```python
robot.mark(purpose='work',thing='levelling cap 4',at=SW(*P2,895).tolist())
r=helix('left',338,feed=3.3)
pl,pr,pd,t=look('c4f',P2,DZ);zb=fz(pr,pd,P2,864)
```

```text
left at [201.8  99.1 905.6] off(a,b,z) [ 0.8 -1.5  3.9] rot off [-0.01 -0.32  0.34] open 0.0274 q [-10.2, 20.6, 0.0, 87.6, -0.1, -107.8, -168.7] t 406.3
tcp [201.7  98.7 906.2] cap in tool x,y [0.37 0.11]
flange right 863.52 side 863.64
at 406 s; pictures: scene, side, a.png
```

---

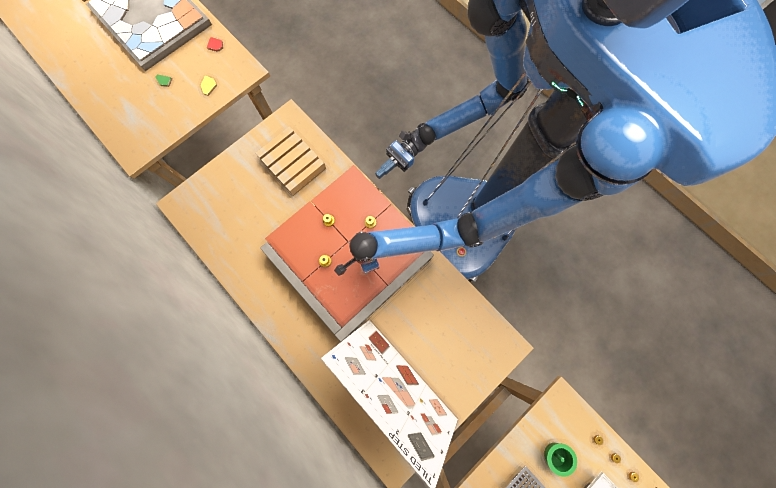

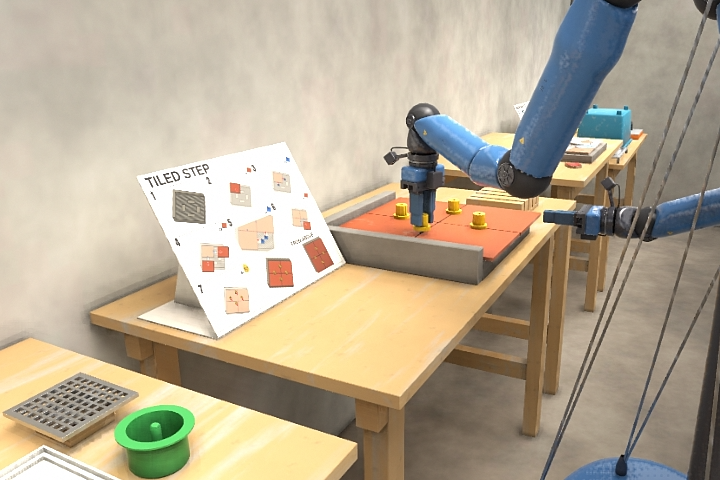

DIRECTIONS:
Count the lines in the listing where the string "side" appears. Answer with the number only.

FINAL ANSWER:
2